Last week, at an annual investor meeting, CEO Jeff Immelt made it clear that, though the firm has bled profits and taken a hit this year, he believes that the worst is over. Looking to 2010, he feels that, though the damage done by the downturn will linger, the firm has made the moves necessary to benefit.

For 2010 and beyond, GE looks to return to the powerhouse it was prior to the global economic meltdown. Some of the more crucial steps the firm has taken to achieve this goal include shrinking its troubled financial arm and working toward completing its sale of the unprofitable NBC Universal branch to Comcast (CMCSA - Get Report). In their place, the firm will also refocus on its industrial arm through a number of energy and health care projects.
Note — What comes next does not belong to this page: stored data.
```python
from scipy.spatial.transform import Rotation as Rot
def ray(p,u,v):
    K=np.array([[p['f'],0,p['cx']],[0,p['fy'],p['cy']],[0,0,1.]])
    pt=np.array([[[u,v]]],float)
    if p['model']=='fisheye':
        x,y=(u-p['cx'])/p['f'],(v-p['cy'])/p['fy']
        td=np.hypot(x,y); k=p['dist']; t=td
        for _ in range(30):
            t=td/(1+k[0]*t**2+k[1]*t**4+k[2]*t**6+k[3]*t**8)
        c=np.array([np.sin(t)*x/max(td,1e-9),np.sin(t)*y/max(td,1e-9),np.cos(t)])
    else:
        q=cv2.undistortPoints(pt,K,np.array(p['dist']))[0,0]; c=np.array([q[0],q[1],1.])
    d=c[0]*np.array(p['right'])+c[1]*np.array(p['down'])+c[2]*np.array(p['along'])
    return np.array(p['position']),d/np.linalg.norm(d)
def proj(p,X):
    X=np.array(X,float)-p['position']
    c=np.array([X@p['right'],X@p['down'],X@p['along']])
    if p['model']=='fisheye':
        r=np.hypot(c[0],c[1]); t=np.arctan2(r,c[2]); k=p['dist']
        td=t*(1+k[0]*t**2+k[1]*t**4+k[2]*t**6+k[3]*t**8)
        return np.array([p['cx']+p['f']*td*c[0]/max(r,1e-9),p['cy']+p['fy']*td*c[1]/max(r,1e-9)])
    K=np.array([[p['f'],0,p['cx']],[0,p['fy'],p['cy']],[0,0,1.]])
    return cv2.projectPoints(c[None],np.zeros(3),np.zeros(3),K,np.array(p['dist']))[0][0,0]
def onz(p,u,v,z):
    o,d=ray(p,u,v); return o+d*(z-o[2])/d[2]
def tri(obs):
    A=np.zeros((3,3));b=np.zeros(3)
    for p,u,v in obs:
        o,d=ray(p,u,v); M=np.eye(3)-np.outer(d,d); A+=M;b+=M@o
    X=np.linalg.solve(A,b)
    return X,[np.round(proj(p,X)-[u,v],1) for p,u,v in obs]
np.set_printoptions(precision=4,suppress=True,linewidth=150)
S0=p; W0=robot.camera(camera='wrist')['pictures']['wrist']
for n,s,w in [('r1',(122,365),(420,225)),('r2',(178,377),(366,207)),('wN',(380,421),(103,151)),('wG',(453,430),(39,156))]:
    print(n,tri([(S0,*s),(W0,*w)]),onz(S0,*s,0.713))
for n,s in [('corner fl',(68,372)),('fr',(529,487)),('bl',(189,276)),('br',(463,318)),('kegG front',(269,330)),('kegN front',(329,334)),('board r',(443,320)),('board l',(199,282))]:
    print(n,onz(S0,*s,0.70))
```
Fortunately, these two sectors will likely see some of the strongest growth in the new year as the U.S. gets closer to signing into law the new health care bill, and nations around the world look to develop more alternative energy in light of the Copenhagen climate talks.

Rarely does Buffett lose out on a deal. While GE has not earned him the profits of Goldman Sachs in 2009, I would advise investors to avoid writing off the firm in 2010.

Rather, if 2010 provides a prime chance to get in cheap, investors may want to take a look at the available exchange-traded funds that are heavily weighted in the conglomerate. These will see a big boost if GE regains its former strength.